So Moses the servant of the Lord died there, in the land of Moab, at the command of the Lord. He buried him in the valley of Moab, near Beit Peor; and no one knows his burial place to this day. (Deuteronomy 34:5-6)

Readers of the Torah often comment on the seeming unfairness of God’s decree that Moses must die before he can enter the Promised Land. But when we reach the final verses of the Torah, the tone feels anything but untimely or tragic. Rather, God’s treatment of Moses in his final moments hints at a spirit of love and tenderness.

Commentators have made much of the words “al pi adonai” – “at the command of the Lord,” which literally means “at the mouth of the Lord.” In the midrashic imagination, this verse is commonly read: “Moses died…at the kiss of God.” Some have pointed out the poignant symmetry of this image: just as God breathes life into the first human, God reclaims Moses’ soul with through a similar loving act.

The portrayal of God personally “burying” Moses is equally as powerful. The stark anthropomorphism of this verse is striking in the way it invites us to identify with this sacred act of kindness. The mitzvah of burying the dead, in fact, comes from this text. According to halacha, burial of the dead is one of our most sacred mitzvot in Jewish tradition, since it is performed with the knowledge that it cannot possibly be “repaid” by the recipient.

God’s care for Moses in the final days of his life is described in great detail in a famous midrash known as Petirat Moshe. At the end of this classic rabbinic text, God and the angels guide Moses, in a sense, through his final dying process. For his part, Moses seems to almost go through the various Kubler-Ross phases as he pleads with God for his life: i.e., anger, bargaining, denial, and finally, of course, acceptance. Among other things, this midrash powerfully portrays the gamut of Moses’ emotions from the sense of unfairness to his final moment of letting go.

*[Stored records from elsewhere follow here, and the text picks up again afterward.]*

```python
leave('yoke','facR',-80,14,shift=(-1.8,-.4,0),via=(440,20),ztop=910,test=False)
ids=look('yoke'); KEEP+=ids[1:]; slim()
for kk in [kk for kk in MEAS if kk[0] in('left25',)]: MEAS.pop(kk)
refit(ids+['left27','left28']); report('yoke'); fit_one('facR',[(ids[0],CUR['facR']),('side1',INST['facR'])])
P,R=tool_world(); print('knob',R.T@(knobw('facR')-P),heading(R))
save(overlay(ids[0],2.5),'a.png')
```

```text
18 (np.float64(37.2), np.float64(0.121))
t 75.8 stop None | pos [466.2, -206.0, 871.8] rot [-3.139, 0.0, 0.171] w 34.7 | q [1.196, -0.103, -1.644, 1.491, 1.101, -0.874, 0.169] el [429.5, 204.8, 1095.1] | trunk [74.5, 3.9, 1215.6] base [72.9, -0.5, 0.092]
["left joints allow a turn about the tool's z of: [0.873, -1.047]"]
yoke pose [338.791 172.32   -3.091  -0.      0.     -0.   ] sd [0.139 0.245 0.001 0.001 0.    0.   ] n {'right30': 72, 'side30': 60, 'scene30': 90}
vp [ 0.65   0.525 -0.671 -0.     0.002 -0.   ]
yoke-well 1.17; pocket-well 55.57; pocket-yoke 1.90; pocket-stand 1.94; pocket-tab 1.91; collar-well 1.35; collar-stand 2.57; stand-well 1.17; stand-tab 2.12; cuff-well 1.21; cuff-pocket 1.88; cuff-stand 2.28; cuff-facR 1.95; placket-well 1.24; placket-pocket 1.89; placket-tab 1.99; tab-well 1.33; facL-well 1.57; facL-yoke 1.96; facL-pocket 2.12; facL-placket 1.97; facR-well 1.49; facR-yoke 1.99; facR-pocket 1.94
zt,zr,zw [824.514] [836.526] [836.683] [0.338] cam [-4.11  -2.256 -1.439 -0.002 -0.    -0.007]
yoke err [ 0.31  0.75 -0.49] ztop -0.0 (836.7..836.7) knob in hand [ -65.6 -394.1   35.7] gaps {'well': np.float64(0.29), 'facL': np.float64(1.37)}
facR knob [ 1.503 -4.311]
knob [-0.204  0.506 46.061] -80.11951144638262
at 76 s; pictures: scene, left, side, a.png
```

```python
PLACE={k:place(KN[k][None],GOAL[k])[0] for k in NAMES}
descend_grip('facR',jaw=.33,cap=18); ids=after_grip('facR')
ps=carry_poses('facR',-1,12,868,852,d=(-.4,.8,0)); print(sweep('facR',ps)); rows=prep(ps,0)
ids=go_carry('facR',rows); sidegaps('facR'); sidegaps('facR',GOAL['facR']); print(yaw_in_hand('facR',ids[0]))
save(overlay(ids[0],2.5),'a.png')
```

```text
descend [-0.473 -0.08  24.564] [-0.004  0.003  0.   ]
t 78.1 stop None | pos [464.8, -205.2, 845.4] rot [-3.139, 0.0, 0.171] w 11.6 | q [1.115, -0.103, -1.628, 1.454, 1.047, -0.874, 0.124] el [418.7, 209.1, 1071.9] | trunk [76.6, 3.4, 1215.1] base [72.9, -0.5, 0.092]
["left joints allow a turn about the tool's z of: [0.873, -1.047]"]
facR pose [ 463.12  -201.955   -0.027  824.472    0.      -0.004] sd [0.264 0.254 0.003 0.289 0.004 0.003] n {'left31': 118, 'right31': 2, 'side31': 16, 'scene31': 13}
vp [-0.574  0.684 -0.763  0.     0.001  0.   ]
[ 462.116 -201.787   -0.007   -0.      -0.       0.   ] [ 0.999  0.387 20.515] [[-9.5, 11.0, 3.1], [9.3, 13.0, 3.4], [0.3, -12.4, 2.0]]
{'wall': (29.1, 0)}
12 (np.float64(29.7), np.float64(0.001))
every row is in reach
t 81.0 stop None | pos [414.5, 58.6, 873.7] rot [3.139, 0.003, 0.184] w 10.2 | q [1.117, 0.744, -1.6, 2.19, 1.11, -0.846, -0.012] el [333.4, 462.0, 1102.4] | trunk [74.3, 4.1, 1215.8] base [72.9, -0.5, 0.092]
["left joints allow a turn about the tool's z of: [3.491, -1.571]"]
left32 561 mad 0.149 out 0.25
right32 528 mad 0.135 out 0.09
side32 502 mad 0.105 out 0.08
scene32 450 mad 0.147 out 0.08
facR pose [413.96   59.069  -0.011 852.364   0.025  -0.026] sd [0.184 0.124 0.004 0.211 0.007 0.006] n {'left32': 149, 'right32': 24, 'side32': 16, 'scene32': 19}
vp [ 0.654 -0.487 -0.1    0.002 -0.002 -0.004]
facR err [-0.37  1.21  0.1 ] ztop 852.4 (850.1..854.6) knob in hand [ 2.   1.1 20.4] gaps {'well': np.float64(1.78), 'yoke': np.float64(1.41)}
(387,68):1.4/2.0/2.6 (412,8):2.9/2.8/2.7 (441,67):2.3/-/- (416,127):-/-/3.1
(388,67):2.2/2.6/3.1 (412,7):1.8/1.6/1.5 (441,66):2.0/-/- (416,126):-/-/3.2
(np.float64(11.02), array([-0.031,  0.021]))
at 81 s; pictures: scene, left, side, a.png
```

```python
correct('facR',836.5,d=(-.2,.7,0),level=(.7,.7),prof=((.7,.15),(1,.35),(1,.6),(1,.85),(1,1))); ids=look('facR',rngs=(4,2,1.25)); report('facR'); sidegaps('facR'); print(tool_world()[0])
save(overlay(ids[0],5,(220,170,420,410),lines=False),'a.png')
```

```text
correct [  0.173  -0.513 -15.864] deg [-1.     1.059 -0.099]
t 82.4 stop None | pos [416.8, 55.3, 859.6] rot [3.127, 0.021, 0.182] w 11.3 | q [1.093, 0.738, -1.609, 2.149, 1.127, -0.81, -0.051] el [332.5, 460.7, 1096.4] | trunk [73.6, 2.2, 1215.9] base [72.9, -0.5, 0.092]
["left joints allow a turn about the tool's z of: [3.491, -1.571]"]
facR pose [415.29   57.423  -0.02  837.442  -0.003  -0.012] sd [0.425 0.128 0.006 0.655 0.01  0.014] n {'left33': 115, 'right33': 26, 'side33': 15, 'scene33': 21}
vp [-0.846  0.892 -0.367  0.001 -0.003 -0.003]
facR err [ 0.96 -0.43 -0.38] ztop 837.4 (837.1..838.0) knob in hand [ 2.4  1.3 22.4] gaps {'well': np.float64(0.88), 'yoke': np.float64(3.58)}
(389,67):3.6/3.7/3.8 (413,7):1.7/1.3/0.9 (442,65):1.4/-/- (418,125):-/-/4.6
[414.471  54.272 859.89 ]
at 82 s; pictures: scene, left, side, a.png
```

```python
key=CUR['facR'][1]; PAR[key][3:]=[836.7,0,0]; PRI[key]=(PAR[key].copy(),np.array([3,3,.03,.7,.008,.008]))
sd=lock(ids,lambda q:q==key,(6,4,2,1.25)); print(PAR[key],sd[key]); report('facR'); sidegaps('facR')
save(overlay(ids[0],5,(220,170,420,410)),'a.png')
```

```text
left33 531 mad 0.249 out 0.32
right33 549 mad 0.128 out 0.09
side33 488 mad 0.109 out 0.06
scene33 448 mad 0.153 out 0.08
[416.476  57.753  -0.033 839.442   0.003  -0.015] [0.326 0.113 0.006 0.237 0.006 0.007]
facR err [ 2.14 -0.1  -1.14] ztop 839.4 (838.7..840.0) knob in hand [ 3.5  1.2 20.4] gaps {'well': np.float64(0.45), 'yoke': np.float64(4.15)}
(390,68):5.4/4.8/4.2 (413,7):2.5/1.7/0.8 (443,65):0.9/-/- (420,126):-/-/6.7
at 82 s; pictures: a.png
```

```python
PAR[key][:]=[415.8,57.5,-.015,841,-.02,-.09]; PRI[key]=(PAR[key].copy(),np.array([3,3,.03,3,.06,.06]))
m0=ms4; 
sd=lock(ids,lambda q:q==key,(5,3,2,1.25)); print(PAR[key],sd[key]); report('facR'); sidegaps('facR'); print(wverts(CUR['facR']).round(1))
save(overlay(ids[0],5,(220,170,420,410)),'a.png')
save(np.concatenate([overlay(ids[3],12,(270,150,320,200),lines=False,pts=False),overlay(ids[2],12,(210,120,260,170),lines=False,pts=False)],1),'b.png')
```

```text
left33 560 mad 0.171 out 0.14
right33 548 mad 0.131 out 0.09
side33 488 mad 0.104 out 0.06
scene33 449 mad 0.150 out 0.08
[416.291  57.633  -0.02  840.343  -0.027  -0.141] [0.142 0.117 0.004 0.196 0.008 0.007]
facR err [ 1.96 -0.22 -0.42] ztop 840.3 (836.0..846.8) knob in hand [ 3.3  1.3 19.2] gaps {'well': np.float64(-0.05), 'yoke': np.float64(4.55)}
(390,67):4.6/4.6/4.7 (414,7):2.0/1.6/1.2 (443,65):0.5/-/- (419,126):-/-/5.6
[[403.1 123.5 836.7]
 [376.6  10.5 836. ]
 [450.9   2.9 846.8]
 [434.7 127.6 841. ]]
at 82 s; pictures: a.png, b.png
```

I thought of this midrash recently for the first time in years as I was reading this portion, remembering that I actually wrote a contemporary rendering of Petirat Moshe during my final year of rabbinical school. I’m thinking it might be appropriate to share an excerpt from it in the spirit of Simchat Torah – as our latest Torah reading cycle now comes to a close. I’ll resist the intense urge to change and tweak the language of a young rabbinical student and offer it just as it appeared fifteen years ago. To read, just click below…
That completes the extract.